Caso Orelha: MP dá prazo para polícia refazer depoimentos e esclarecer suspeita
de coação e ameaça em condomínio
Promotoria aponta lacunas no inquérito e determina novas diligências em até 20
dias. Caso envolve pais e tios de adolescentes.
O que diz a lei e quais as punições previstas para maus-tratos contra animais
O Ministério Público de Santa Catarina (MPSC) deu 20 dias para a Polícia Civil refazer depoimentos e complementar o
inquérito que apura uma discussão que aconteceu na portaria de um condomínio na
Praia Brava, em Florianópolis. O caso envolve três adultos indiciados por coação no curso do processo e ameaça,
durante a investigação da morte do Cão Orelha e maus-tratos ao cão Caramelo.
Segundo a polícia, durante a discussão, foram mencionadas agressões e a morte de
um cachorro. No entanto, o MPSC reforça que este inquérito não investiga
maus-tratos ao animal nem a participação de adolescentes. A apuração atual trata
apenas do conflito entre os adultos e da possível prática de coação e ameaça.
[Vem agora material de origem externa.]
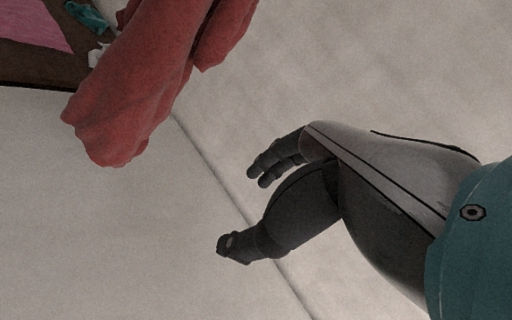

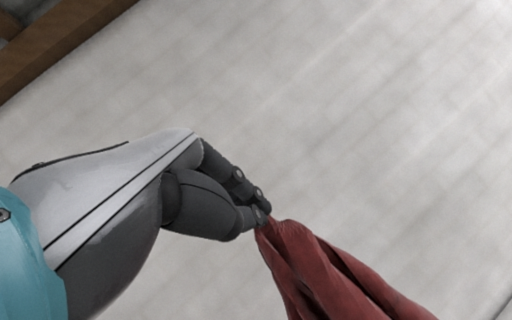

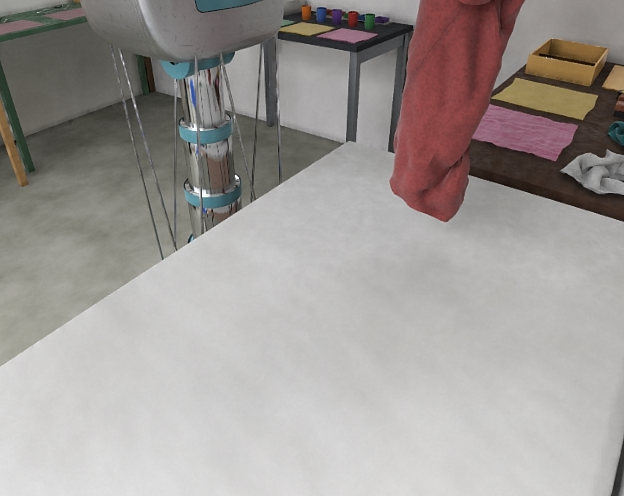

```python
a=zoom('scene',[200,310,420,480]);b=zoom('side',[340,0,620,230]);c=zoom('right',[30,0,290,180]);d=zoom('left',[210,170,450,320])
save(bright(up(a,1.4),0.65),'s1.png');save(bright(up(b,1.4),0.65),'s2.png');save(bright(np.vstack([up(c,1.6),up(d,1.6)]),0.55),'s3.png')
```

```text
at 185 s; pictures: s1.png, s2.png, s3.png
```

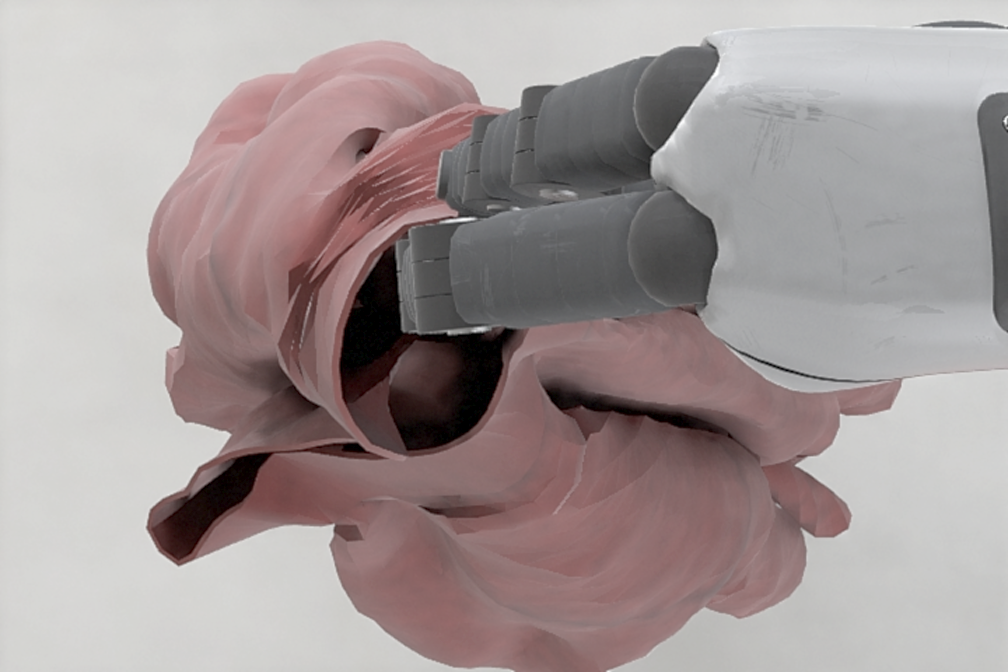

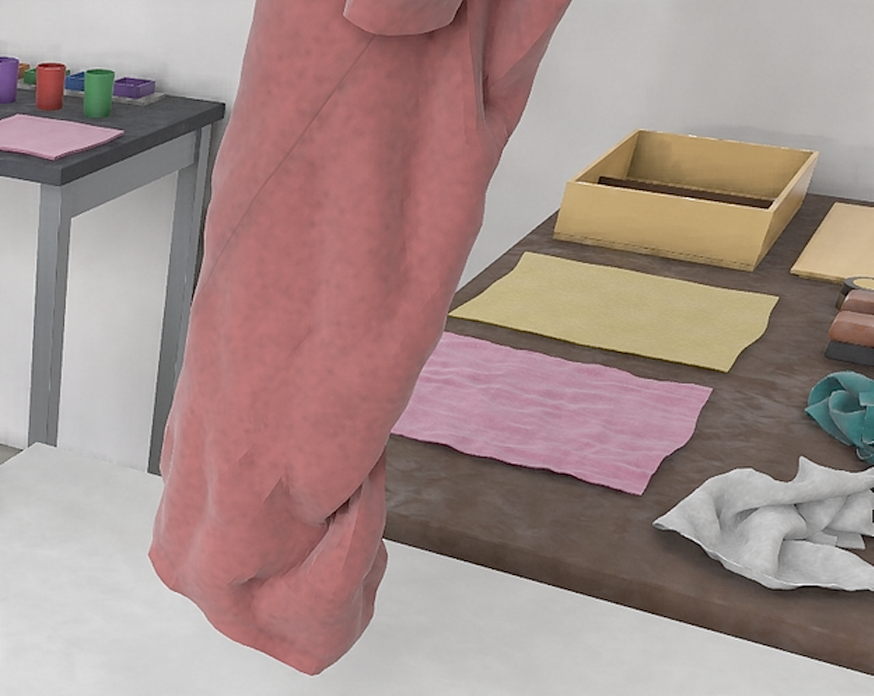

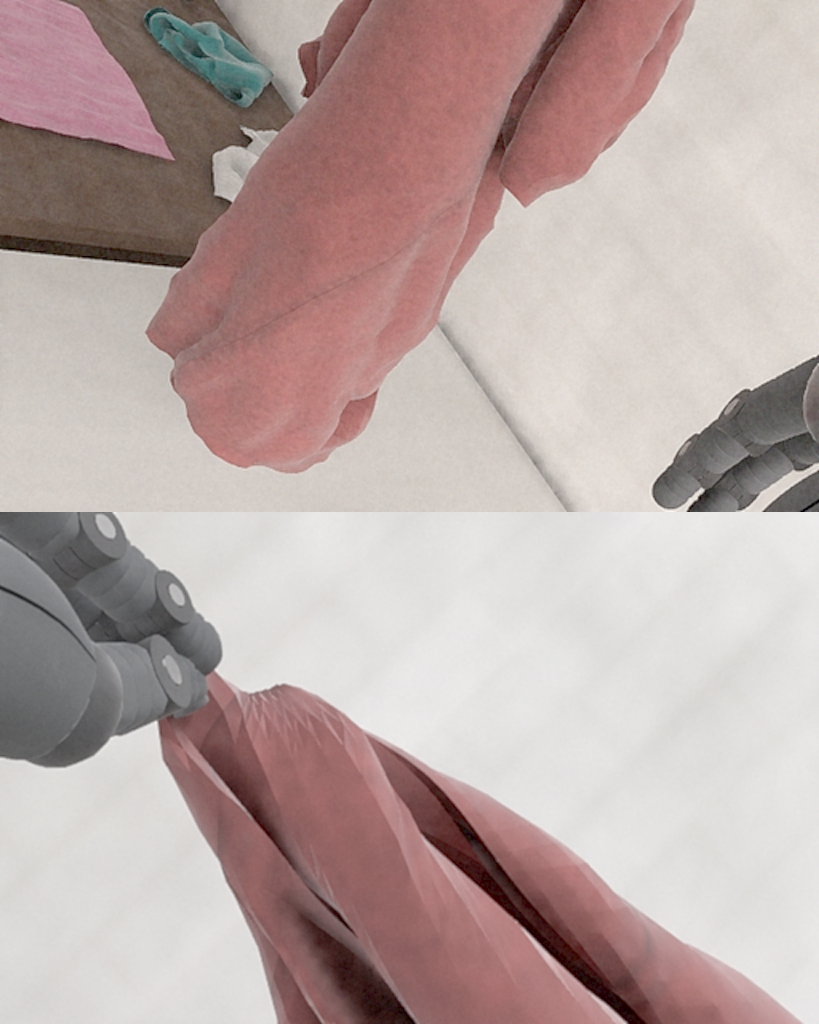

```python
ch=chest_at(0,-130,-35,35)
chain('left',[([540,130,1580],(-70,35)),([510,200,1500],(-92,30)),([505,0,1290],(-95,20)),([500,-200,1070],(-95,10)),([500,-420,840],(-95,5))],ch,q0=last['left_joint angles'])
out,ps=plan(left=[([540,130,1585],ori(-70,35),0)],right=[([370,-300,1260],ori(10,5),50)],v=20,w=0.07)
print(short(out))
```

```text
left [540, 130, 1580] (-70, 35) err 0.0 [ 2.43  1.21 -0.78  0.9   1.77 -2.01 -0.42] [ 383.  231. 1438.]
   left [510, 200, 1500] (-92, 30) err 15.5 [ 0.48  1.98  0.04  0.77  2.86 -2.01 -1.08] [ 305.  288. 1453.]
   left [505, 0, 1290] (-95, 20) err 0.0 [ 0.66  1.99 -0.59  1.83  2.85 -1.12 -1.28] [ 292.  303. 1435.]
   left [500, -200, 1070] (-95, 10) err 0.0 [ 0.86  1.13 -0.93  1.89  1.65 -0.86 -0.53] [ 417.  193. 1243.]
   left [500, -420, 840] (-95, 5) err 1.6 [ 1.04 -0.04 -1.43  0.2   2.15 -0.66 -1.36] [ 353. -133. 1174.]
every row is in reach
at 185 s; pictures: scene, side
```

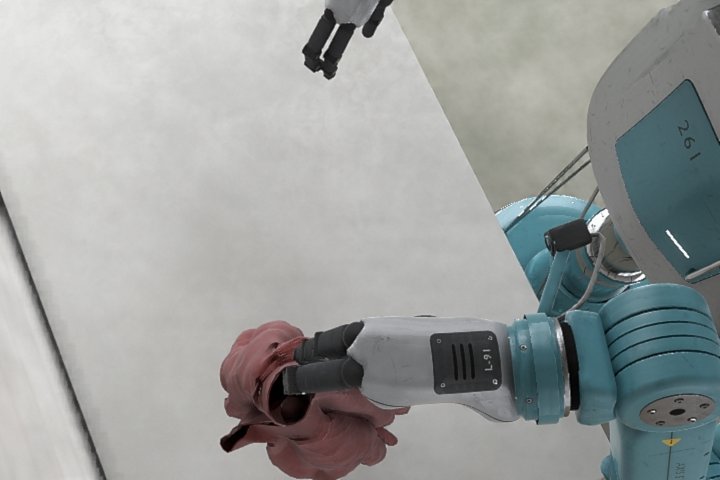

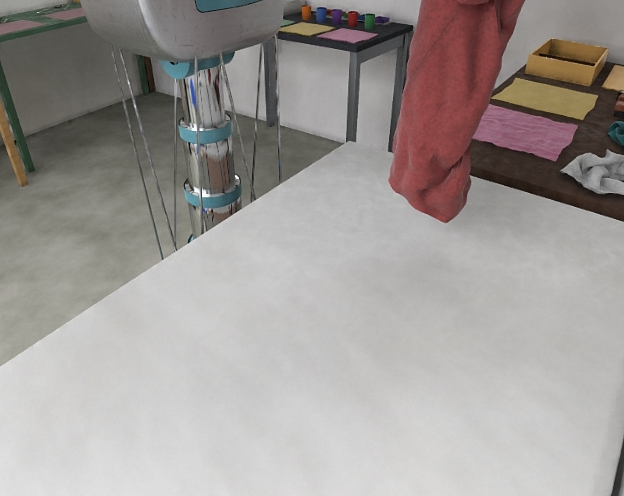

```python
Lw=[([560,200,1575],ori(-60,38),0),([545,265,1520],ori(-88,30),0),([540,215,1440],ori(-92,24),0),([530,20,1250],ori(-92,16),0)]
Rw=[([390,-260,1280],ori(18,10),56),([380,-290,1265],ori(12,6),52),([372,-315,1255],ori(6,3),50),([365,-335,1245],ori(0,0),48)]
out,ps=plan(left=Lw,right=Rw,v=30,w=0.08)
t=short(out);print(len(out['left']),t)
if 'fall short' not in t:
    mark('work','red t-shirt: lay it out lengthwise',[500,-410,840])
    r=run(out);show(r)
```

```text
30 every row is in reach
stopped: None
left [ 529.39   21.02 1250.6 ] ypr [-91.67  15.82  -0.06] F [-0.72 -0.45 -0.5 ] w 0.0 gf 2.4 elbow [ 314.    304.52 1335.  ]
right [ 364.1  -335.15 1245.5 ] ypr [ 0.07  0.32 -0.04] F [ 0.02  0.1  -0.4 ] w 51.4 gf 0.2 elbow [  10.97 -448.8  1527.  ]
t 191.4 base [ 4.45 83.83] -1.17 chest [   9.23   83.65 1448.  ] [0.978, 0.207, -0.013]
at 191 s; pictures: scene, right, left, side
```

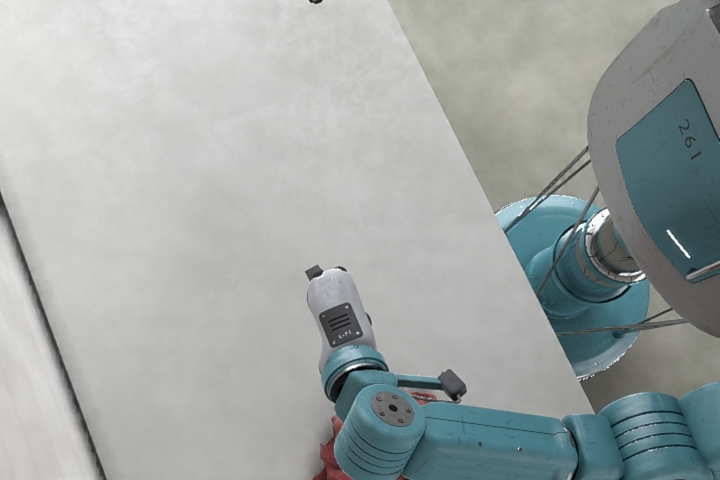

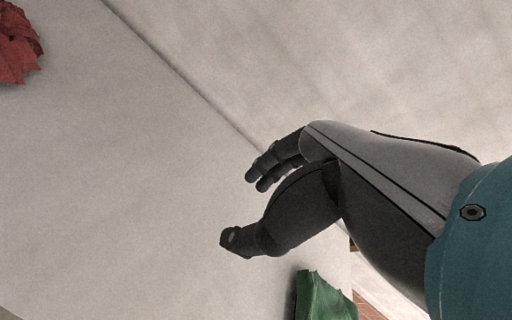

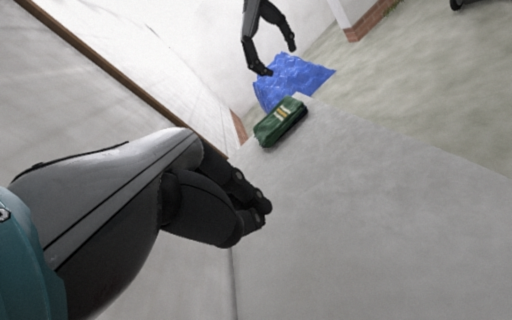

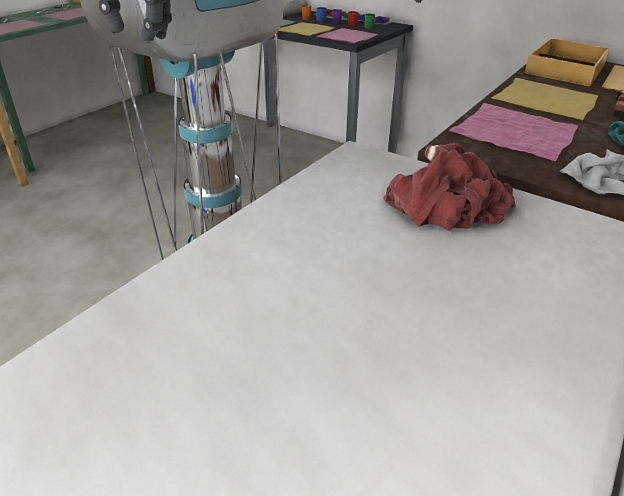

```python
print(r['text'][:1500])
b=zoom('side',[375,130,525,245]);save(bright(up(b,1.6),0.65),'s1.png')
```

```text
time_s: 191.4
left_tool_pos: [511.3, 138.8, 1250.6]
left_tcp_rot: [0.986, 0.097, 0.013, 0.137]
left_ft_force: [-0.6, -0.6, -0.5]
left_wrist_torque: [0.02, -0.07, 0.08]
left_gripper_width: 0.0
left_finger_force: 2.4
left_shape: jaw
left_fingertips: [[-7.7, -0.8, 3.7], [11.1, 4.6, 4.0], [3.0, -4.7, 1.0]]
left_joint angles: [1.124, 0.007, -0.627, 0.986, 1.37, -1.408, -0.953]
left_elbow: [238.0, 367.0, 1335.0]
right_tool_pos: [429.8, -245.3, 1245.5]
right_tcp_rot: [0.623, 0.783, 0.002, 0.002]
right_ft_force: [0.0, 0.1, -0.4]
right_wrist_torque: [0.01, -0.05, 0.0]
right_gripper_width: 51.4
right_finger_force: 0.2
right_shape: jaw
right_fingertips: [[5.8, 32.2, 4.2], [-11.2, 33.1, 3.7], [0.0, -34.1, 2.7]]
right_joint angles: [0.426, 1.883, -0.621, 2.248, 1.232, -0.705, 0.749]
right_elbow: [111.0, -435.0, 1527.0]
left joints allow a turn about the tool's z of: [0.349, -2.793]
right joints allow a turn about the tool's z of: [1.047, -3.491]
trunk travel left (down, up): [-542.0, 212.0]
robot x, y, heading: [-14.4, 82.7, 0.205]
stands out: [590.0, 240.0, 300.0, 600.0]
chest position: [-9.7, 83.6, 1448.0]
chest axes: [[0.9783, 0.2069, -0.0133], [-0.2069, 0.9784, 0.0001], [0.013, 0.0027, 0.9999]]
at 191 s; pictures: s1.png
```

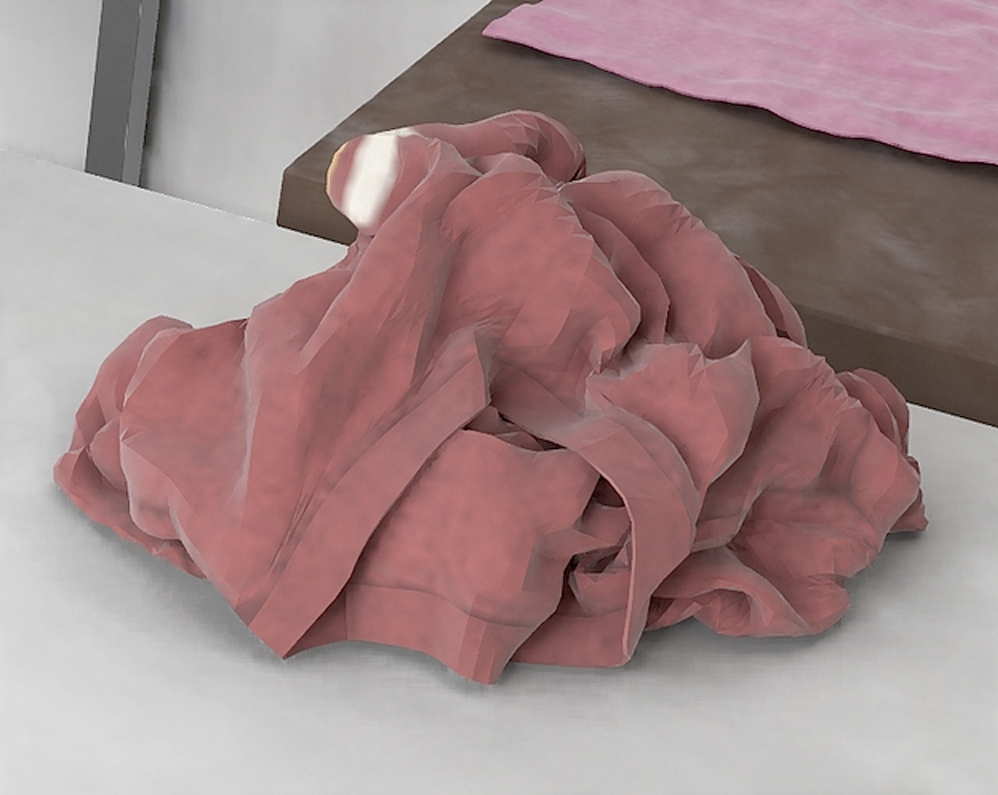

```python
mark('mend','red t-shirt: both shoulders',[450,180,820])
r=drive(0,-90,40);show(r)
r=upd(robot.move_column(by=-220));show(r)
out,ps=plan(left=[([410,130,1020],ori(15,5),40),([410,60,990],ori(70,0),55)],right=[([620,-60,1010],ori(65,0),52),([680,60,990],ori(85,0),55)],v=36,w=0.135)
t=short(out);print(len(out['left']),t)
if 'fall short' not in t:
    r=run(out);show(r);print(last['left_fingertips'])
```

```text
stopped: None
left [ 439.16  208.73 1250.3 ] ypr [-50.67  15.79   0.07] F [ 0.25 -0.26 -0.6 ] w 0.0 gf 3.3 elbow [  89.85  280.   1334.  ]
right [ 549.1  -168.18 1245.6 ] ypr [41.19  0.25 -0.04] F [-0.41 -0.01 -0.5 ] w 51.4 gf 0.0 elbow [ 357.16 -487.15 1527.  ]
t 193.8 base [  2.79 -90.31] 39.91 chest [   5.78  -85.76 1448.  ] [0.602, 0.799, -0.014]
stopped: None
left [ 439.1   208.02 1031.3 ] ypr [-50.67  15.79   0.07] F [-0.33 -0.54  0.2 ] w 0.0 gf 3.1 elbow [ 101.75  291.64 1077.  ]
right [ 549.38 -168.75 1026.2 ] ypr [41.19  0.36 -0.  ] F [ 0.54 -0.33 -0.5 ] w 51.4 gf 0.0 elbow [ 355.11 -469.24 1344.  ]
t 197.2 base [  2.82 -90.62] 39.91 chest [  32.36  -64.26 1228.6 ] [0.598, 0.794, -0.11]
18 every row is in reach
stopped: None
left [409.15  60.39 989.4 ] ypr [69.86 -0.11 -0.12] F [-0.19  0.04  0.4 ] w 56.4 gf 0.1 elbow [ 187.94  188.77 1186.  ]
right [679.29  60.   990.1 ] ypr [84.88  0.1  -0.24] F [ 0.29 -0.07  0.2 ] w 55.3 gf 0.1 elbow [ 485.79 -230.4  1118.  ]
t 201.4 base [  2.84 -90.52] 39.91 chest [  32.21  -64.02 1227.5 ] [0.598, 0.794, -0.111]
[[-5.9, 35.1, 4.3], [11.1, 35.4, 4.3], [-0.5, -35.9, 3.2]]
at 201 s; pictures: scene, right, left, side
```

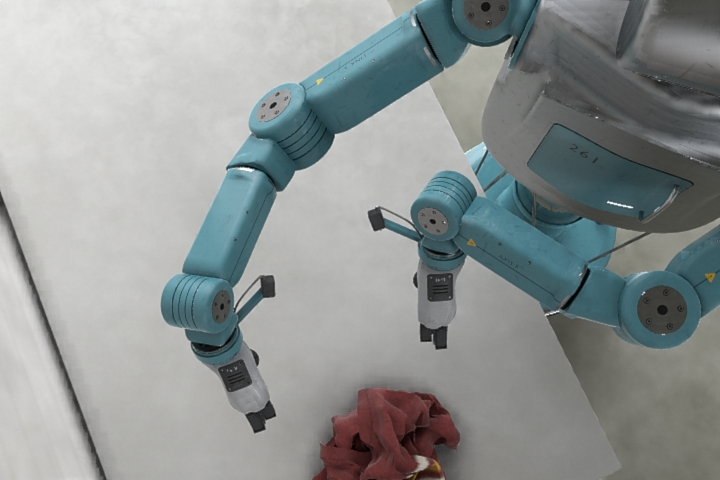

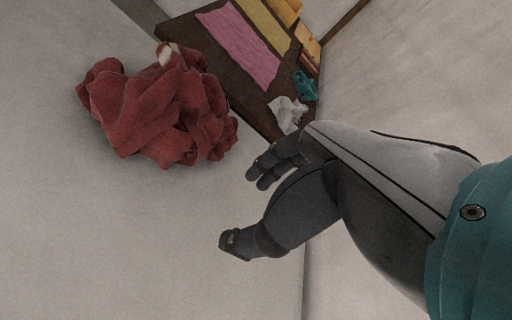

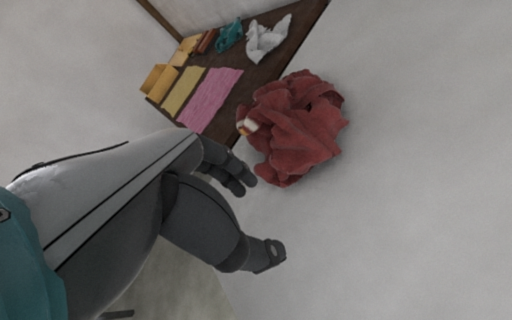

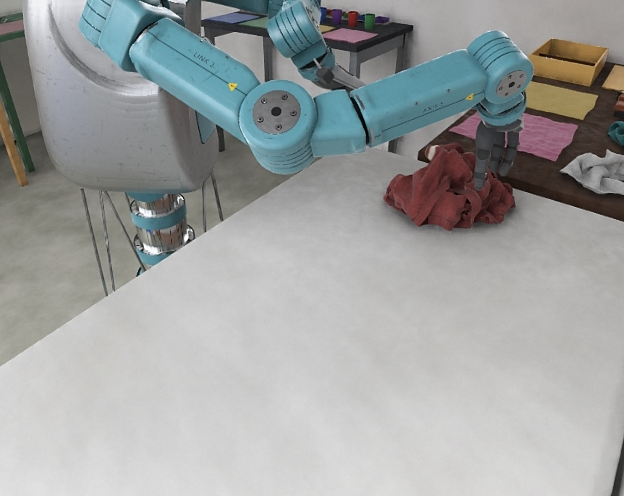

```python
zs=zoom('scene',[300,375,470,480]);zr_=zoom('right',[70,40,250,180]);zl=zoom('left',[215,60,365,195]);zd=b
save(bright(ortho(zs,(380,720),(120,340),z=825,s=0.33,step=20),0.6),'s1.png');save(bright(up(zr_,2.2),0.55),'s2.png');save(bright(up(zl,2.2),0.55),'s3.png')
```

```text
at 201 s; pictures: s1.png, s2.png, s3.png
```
O inquérito sobre a morte do cão Orelha foi concluído na terça-feira (3) e a
Polícia Civil apontou um adolescente como responsável pelas agressões que
resultaram na morte do animal e pediu a internação dele.
Segundo o Ministério Público, o material reunido até agora apresenta lacunas
que impedem que o órgão forme uma opinião segura sobre o que aconteceu. Por isso, o
MP pediu que sejam feitos:
Novo depoimento presencial do porteiro;
Novo depoimento presencial de um vigilante;
Juntada dos vídeos que mostrem as conversas dos suspeitos.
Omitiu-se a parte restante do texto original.